AGENCIES, Paris: Among the various unsubstantiated treatments being touted for coronavirus include malaria tablets and now nicotine. The nicotine theory is gaining ground as scientific findings have found 12.6 per cent of 1,000 people infected in China were smokers.
The theory which could explain this phenomenon is that nicotine could adhere to cell receptors, therefore blocking the virus from entering cells and spreading in the body, according to renown neurobiologist Jean-Pierre Changeux from France’s Pasteur Institut who also co-authored the study.
As a result, France on Friday began restricting sales of nicotine substitutes after the research findings were published this week that suggested nicotine may offer some protection against infection by the new coronavirus.
The Health Ministry said in a decree it aimed to avoid a shortage of products such as nicotine patches for patients and to prevent the wrong use, and overuse, of substitutes used to fight nicotine dependence. The decree also said that online sales were suspended.
Under the decree, pharmacies are not allowed to sell more than a month’s worth of substitutes until May 11 when France is to begin easing lockdown measures and reopening schools.
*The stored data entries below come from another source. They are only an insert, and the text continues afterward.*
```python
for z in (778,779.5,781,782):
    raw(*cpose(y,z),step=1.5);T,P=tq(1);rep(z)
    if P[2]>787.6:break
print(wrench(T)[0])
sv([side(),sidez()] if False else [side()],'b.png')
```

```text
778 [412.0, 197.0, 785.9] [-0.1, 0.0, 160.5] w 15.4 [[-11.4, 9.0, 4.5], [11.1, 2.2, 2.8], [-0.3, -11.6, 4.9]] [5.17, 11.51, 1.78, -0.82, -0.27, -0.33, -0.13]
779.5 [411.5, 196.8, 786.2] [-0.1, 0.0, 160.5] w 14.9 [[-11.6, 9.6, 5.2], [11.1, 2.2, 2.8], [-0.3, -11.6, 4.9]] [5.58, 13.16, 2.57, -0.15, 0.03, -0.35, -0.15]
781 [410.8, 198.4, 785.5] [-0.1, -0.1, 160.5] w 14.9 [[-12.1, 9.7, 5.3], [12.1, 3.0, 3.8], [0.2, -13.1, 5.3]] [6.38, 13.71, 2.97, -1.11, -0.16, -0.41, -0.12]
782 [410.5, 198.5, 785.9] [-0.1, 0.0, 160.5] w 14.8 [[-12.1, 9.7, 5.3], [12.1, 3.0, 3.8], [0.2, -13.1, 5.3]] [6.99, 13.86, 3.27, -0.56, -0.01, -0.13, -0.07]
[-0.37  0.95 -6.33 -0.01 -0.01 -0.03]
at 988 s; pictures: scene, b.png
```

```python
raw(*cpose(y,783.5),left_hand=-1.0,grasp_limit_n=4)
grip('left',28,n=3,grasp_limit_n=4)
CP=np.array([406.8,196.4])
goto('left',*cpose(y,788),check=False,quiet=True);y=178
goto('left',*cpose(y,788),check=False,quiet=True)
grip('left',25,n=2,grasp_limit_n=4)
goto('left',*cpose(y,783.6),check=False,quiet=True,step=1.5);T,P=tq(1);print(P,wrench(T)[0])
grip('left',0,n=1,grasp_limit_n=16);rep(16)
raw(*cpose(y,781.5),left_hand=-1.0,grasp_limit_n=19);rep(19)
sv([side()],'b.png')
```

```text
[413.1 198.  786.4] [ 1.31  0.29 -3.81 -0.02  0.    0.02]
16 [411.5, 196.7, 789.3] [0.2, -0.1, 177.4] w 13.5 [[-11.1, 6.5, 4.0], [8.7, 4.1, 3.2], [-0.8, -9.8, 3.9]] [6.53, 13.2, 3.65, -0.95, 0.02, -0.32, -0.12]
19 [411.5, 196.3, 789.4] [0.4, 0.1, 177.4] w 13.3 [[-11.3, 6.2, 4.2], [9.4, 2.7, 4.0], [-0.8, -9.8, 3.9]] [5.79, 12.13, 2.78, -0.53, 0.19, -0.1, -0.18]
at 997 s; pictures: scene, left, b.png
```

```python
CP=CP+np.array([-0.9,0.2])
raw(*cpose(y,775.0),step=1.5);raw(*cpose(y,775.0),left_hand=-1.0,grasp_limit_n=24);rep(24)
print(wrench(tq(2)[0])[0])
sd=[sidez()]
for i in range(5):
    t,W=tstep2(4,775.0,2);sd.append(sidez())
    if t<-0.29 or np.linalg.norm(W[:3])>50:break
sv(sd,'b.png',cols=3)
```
“But beware, this does not mean that tobacco protects. Tobacco kills”, health minister Olivier Veran said, adding that more than 70,000 people die each year in France from smoking related illnesses.
Researchers warned nevertheless that smokers who did become infected with coronavirus would develop more severe cases of the COVID-19 respiratory disease it causes.
Meanwhile, French researchers are planning to test nicotine patches on patients and frontline health workers.